Farrah Fawcett died last week and was buried Tuesday. Most articles have focused on her obvious sex appeal, but Farrah and the other Angels as well as Lynda Carter in Wonder Woman and Lindsay Wagner in The Bionic Woman were very formative role models as a girl in the seventies without liberated parents. Farrah was the face of the Angels, a group of smart, liberated, and powerful women who solved crime and put bad guys in jail. They and the other two I mentioned gave me a belief that women could in fact, do anything that men can do. I realize it was cheesy television, but to a six or seven year-old it wasn't. Farrah also went on to act in films like the TV movies Double Exposure: The Story of Margaret Bourke-White, The Burning Bed, Nazi Hunter: The Beate Klarsfeld Story, and Extremities. Margaret Bourke-White was an adventurous female photographer in the 30s and 40s who took the famous photo of the men at the fence at the liberation of Buchenwald. In The Burning Bed, she fixes her abusive husband's wagon by burning down the house with him in it. In Nazi Hunter, she "plays real-life Beate Klarsfeld, a German Protestant housewife who, with the help of her Jewish law-student husband, Serge, began an unrelenting campaign after World War II to bring Nazi war criminals to justice, most of which is centered on Klaus Barbie." (1) And in Extremities, she turns the tables on her would-be rapist. No other Angel consistently chose powerful women as her characters of choice. In a world of Lifetime TV (as I call it, Victim Television) that romanticizes women in their socialized victim role, she raised the bar for female empowerment and her characters refused to be victims.

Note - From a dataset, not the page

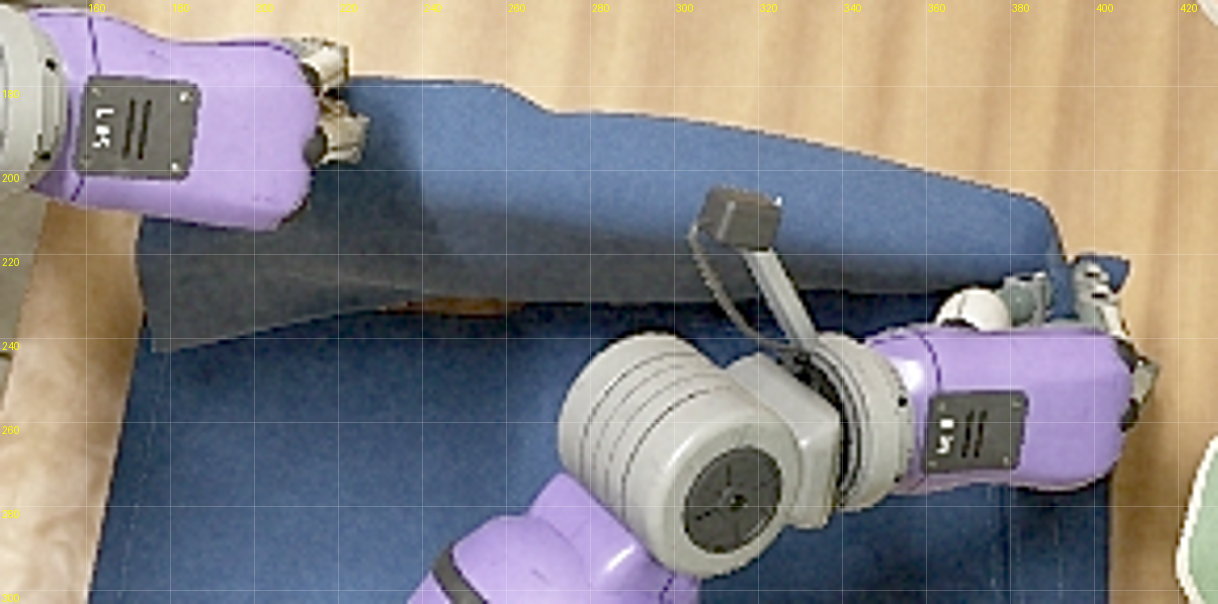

One thing the reader may not know about Farrah is that she was an artist. (2) In 1999 she paired up with another artist, Keith Edmier, to embark on a very postmodern, post-Warhol project. (3) (4) She acted as his "muse" and he hers, and they made nude sculptures of one another. Her figure was in marble and his in bronze. The talent Farrah possessed in the handling of the material and in expressing her vision is undeniable.

Farrah working on her sculpture of Edmier.

Farrah Fawcett's sculpture of Keith Edmier

Detail of the sculpture of Edmier

She possessed enough talent to be recognized as an artist in an exhibit with Keith Edmier at the Andy Warhol Museum. (5)

Of course, what she is remembered for in the media and our pop culture world is her 70s bra-less-ness, her much-copied hairdo, and famous poster donning the childhood walls of men in their late 30s and early 40s today. She is a study in contrasts in our image-obsessed culture. Even today, after the age of women's liberation in which she burst into her fame, women are still noticed for their appearance, not for what they do or produce. Farrah Fawcett is remembered for her "Jiggle TV" role in Charlie's Angels, but not for the characteristics of the role of Jill Munroe. Fawcett's character in the show was a tough, karate-chopping gumshoe who was the most athletic, as well as giving back her time to coach a girl's basketball team during the early years of Title IX. (6)

Farrah is also remembered for playing "victims" in highly charged TV dramas--or at least, that's what the media would have you believe. The Burning Bed put Farrah back on the map in terms of notoriety. But, during the last week, clips from the film have been shown on various news outlets showing a bedraggled, worn-down, beaten and battered wife, not the woman who lit the match. Likewise, the clips shown from Extremities, (7) show a woman being overwhelmed by a would-be rapist, when the point of the film is that she captures and tortures him--particularly HIS extremity. This observation is also true of an image search for film stills on the internet. 99.9% of the images show a different picture of these two films' plots. What constitutes good acting for a woman is playing a character who is victimized, not triumphant or focused on strength, adventure, and justice.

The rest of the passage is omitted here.